However here, in this Panglossian scenario, I believe McKibben is right. With the next Fay, Gustav, Hanna, or Ike (the four hurricanes that devastated Haiti in 2008), and given the recent and continuing progress in wind and solar, a majority of the electorate will no longer be able to deny climate change against their better judgement.
Finally, in McKibben’s defense, I must say that as a long-time teacher of English to Haitian immigrants, I think it’s unfair to conclude that all Haitians would be insulted by McKibben’s using Haiti ca. 2008 as an image of the apocalypse, or that in the use of this image McKibben was displaying a significant lack of empathy.
[ps, I have been using the screenname “Thorstein” around the web for nearly 20 years, because (a) Veblen was born on my great-grandmother’s farm, and (b) because his work deserved to be more widely known.

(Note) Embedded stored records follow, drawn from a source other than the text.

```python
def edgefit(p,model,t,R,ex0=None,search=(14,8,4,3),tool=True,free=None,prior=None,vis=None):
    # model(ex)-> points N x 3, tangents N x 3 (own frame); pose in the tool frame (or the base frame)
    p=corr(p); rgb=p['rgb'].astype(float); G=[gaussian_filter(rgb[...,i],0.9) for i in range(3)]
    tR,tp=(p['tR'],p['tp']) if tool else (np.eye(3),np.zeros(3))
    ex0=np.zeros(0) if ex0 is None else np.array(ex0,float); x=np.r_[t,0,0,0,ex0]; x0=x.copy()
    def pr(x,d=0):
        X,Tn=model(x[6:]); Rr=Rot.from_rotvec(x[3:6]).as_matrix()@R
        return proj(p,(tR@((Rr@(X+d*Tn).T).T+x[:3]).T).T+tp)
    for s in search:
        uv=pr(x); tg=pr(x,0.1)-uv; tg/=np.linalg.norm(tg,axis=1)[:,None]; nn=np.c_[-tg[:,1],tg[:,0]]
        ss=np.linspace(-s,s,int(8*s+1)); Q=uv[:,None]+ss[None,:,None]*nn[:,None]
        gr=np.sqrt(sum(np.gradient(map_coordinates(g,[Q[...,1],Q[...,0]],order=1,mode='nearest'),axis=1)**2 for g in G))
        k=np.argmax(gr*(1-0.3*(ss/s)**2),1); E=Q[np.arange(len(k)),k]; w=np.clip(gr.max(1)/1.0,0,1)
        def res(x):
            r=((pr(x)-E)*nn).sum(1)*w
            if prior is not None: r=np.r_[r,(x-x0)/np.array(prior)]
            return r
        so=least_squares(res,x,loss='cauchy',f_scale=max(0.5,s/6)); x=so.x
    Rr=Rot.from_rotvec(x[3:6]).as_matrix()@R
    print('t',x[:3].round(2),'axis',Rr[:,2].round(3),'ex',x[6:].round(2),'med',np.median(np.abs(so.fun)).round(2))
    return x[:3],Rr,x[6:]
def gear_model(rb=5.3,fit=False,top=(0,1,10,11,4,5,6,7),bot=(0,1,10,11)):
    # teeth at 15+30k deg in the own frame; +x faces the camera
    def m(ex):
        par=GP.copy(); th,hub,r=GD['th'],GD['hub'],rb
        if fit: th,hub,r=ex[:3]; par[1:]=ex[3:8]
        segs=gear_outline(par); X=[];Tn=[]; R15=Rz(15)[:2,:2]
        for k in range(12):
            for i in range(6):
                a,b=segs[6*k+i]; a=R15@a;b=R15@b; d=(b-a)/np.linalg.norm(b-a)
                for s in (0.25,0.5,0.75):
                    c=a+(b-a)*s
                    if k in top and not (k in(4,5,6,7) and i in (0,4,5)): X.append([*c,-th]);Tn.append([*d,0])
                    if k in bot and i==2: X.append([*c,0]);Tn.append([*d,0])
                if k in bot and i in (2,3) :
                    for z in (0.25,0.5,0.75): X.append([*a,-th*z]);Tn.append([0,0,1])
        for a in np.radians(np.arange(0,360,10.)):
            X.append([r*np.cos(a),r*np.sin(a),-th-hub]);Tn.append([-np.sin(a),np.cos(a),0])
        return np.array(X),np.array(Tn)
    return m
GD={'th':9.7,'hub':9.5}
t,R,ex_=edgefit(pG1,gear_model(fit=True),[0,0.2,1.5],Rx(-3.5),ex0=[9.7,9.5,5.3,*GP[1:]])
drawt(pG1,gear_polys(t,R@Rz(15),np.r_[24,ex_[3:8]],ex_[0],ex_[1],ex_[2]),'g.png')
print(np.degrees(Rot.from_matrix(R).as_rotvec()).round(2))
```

There is no need to proselytize here on NC, so I’ll try to post in the future as “Torsten”, keeping the allusion with less risk of being thought presumptuous. ]
“our cars and our air conditioning and our cheap junk from China”
So long as these are the real issue, all the Bill McKibbens in the world, and the Lambert Strethers too, will be heard as no more than annoying whining mosquitos who never alight.
Until solutions are forthcoming… and successfully communicated… the owners will address climate change only when they see opportunities to sequester more wealth for themselves.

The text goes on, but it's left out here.